Il suono del quartetto di Brooklyn era già maturo: il baroque pop pieno dei loro dischi precedenti lo dimostra e torna in grande spolvero anche in Shields.
I testi cambiano, diventano più intimi: domande senza risposta, ossessive prese di coscienza. Gli Shields che danno il titolo all’opera non sono altro che gli scudi che creano una distanza autoimposta tra le persone e ogni pezzo ne porta una testimonianza, un segno.
Oltre a essere suonato magnificamente, con volumi e arrangiamenti perfetti, Shields è un album di tensioni e dualismi.

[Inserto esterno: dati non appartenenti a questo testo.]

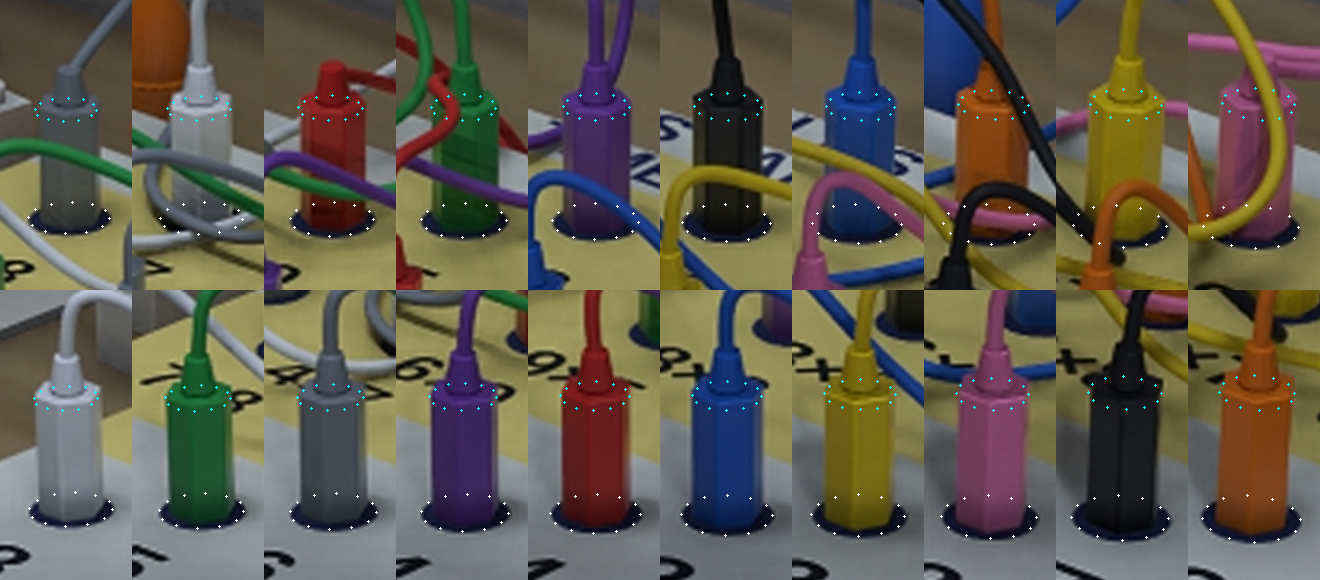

Basta prendere le uniche due tracce rimaste dalle sessioni di registrazione di Marfa, che sono anche i due singoli estratti dal disco: “Sleeping Ute”, eccelsa prima traccia, e “Yet Again” esprimono questo dualismo non radicale, un incontro-scontro di influenze e generi; imprevedibile sin dalle note iniziali e quasi prog la prima, più pop e ascoltabile la seconda, ma che termina con un’esplosione di dissonanza graffiante.
Una sintesi di musica e testi emblematica dell'intero album è anche la coppia finale, “Half-Gate” e “Sun in Your Eyes”. La prima esplode nel ritornello dopo un accumulo di tensione brillante e d’effetto; il titolo stesso parla dello shield in questione, dell’aprirsi, ma non totalmente, del concedersi a metà. Si contrappone a questa la finale “Sun in Your Eyes”, che invece parla dell’andare avanti, indiscriminatamente, con un peso sulle spalle; musicalmente rilassata e compiuta, quasi calma, ha in realtà la calma di chi va, fugge lontano. «So bright, so long, I’m never coming back» è il verso che termina il pezzo e tutto l’album.
Shields è un lavoro equilibrato e completo. I Grizzly Bear sono complementari, ma non lo fanno notare: dove termina uno l’altro riempie, complici in un’opera mai eccessiva nel suo luogo e nel suo tempo e perfetta nell’evoluzione stilistica.